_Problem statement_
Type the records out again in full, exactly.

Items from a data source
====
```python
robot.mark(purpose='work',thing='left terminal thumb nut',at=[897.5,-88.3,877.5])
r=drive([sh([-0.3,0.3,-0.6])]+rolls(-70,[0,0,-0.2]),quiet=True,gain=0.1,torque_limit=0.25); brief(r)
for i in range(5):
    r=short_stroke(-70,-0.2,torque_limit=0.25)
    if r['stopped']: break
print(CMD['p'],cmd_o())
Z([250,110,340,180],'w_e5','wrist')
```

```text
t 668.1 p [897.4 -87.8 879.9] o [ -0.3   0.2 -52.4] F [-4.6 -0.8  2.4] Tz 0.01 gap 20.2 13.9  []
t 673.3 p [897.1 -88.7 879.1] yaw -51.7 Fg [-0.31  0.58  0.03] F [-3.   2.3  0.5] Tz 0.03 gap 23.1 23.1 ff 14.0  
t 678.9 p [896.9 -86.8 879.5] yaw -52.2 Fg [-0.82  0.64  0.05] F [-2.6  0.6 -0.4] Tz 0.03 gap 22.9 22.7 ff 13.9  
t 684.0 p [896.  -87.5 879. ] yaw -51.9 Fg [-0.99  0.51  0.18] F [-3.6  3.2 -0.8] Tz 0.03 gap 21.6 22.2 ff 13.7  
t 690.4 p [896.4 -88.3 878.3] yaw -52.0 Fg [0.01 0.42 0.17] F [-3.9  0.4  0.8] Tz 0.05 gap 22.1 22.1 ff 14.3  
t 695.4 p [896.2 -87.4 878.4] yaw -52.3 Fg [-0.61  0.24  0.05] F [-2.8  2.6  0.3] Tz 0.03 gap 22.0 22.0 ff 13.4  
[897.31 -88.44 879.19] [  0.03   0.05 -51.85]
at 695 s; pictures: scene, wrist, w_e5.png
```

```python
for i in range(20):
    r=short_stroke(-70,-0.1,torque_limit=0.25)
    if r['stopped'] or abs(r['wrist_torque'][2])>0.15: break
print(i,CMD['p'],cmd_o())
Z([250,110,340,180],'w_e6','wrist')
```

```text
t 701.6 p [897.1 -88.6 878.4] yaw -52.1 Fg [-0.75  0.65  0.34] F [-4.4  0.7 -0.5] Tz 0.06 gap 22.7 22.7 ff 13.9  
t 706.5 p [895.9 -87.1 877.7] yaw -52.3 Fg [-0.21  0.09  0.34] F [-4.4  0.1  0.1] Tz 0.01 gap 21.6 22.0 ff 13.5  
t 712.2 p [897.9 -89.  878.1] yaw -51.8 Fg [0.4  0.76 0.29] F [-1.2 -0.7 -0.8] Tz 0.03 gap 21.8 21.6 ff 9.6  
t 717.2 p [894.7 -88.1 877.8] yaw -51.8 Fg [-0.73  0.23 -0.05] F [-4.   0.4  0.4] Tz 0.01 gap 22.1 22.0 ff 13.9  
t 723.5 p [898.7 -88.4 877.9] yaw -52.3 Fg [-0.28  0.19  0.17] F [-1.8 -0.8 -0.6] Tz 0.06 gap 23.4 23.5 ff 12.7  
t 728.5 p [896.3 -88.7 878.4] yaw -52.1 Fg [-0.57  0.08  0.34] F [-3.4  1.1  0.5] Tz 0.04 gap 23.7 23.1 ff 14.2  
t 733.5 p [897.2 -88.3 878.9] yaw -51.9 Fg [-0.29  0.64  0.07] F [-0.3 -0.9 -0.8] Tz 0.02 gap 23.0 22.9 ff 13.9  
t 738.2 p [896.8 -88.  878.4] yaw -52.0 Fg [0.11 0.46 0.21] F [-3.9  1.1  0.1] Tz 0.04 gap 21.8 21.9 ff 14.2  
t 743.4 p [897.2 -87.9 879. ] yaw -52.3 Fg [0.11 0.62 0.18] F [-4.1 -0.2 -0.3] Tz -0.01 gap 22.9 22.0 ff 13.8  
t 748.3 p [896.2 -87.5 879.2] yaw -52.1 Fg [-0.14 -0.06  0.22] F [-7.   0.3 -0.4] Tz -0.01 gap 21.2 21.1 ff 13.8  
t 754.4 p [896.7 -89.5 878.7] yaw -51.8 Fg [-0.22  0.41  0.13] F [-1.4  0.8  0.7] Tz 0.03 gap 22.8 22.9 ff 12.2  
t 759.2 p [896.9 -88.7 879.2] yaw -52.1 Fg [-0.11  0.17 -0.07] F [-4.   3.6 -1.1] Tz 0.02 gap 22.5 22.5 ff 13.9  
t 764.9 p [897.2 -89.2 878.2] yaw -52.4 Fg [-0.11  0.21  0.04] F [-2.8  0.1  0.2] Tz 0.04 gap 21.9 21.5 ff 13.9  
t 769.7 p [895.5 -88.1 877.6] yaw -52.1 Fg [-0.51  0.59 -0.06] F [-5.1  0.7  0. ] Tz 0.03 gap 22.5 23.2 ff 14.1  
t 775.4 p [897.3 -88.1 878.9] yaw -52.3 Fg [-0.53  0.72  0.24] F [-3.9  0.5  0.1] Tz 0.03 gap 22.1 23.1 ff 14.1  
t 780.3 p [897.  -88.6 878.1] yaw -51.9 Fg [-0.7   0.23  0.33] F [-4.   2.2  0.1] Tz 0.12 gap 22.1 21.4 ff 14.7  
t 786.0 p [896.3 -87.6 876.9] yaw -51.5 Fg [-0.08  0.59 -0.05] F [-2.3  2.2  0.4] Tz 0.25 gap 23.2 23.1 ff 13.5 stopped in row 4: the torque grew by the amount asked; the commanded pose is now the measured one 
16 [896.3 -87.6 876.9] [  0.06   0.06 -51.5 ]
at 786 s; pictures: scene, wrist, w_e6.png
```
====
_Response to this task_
```python
robot.mark(purpose='work',thing='left terminal thumb nut',at=[897.5,-88.3,877.5])
r=drive([sh([-0.3,0.3,-0.6])]+rolls(-70,[0,0,-0.2]),quiet=True,gain=0.1,torque_limit=0.25); brief(r)
for i in range(5):
    r=short_stroke(-70,-0.2,torque_limit=0.25)
    if r['stopped']: break
print(CMD['p'],cmd_o())
Z([250,110,340,180],'w_e5','wrist')
```

```text
t 668.1 p [897.4 -87.8 879.9] o [ -0.3   0.2 -52.4] F [-4.6 -0.8  2.4] Tz 0.01 gap 20.2 13.9  []
t 673.3 p [897.1 -88.7 879.1] yaw -51.7 Fg [-0.31  0.58  0.03] F [-3.   2.3  0.5] Tz 0.03 gap 23.1 23.1 ff 14.0  
t 678.9 p [896.9 -86.8 879.5] yaw -52.2 Fg [-0.82  0.64  0.05] F [-2.6  0.6 -0.4] Tz 0.03 gap 22.9 22.7 ff 13.9  
t 684.0 p [896.  -87.5 879. ] yaw -51.9 Fg [-0.99  0.51  0.18] F [-3.6  3.2 -0.8] Tz 0.03 gap 21.6 22.2 ff 13.7  
t 690.4 p [896.4 -88.3 878.3] yaw -52.0 Fg [0.01 0.42 0.17] F [-3.9  0.4  0.8] Tz 0.05 gap 22.1 22.1 ff 14.3  
t 695.4 p [896.2 -87.4 878.4] yaw -52.3 Fg [-0.61  0.24  0.05] F [-2.8  2.6  0.3] Tz 0.03 gap 22.0 22.0 ff 13.4  
[897.31 -88.44 879.19] [  0.03   0.05 -51.85]
at 695 s; pictures: scene, wrist, w_e5.png
```

```python
for i in range(20):
    r=short_stroke(-70,-0.1,torque_limit=0.25)
    if r['stopped'] or abs(r['wrist_torque'][2])>0.15: break
print(i,CMD['p'],cmd_o())
Z([250,110,340,180],'w_e6','wrist')
```

```text
t 701.6 p [897.1 -88.6 878.4] yaw -52.1 Fg [-0.75  0.65  0.34] F [-4.4  0.7 -0.5] Tz 0.06 gap 22.7 22.7 ff 13.9  
t 706.5 p [895.9 -87.1 877.7] yaw -52.3 Fg [-0.21  0.09  0.34] F [-4.4  0.1  0.1] Tz 0.01 gap 21.6 22.0 ff 13.5  
t 712.2 p [897.9 -89.  878.1] yaw -51.8 Fg [0.4  0.76 0.29] F [-1.2 -0.7 -0.8] Tz 0.03 gap 21.8 21.6 ff 9.6  
t 717.2 p [894.7 -88.1 877.8] yaw -51.8 Fg [-0.73  0.23 -0.05] F [-4.   0.4  0.4] Tz 0.01 gap 22.1 22.0 ff 13.9  
t 723.5 p [898.7 -88.4 877.9] yaw -52.3 Fg [-0.28  0.19  0.17] F [-1.8 -0.8 -0.6] Tz 0.06 gap 23.4 23.5 ff 12.7  
t 728.5 p [896.3 -88.7 878.4] yaw -52.1 Fg [-0.57  0.08  0.34] F [-3.4  1.1  0.5] Tz 0.04 gap 23.7 23.1 ff 14.2  
t 733.5 p [897.2 -88.3 878.9] yaw -51.9 Fg [-0.29  0.64  0.07] F [-0.3 -0.9 -0.8] Tz 0.02 gap 23.0 22.9 ff 13.9  
t 738.2 p [896.8 -88.  878.4] yaw -52.0 Fg [0.11 0.46 0.21] F [-3.9  1.1  0.1] Tz 0.04 gap 21.8 21.9 ff 14.2  
t 743.4 p [897.2 -87.9 879. ] yaw -52.3 Fg [0.11 0.62 0.18] F [-4.1 -0.2 -0.3] Tz -0.01 gap 22.9 22.0 ff 13.8  
t 748.3 p [896.2 -87.5 879.2] yaw -52.1 Fg [-0.14 -0.06  0.22] F [-7.   0.3 -0.4] Tz -0.01 gap 21.2 21.1 ff 13.8  
t 754.4 p [896.7 -89.5 878.7] yaw -51.8 Fg [-0.22  0.41  0.13] F [-1.4  0.8  0.7] Tz 0.03 gap 22.8 22.9 ff 12.2  
t 759.2 p [896.9 -88.7 879.2] yaw -52.1 Fg [-0.11  0.17 -0.07] F [-4.   3.6 -1.1] Tz 0.02 gap 22.5 22.5 ff 13.9  
t 764.9 p [897.2 -89.2 878.2] yaw -52.4 Fg [-0.11  0.21  0.04] F [-2.8  0.1  0.2] Tz 0.04 gap 21.9 21.5 ff 13.9  
t 769.7 p [895.5 -88.1 877.6] yaw -52.1 Fg [-0.51  0.59 -0.06] F [-5.1  0.7  0. ] Tz 0.03 gap 22.5 23.2 ff 14.1  
t 775.4 p [897.3 -88.1 878.9] yaw -52.3 Fg [-0.53  0.72  0.24] F [-3.9  0.5  0.1] Tz 0.03 gap 22.1 23.1 ff 14.1  
t 780.3 p [897.  -88.6 878.1] yaw -51.9 Fg [-0.7   0.23  0.33] F [-4.   2.2  0.1] Tz 0.12 gap 22.1 21.4 ff 14.7  
t 786.0 p [896.3 -87.6 876.9] yaw -51.5 Fg [-0.08  0.59 -0.05] F [-2.3  2.2  0.4] Tz 0.25 gap 23.2 23.1 ff 13.5 stopped in row 4: the torque grew by the amount asked; the commanded pose is now the measured one 
16 [896.3 -87.6 876.9] [  0.06   0.06 -51.5 ]
at 786 s; pictures: scene, wrist, w_e6.png
```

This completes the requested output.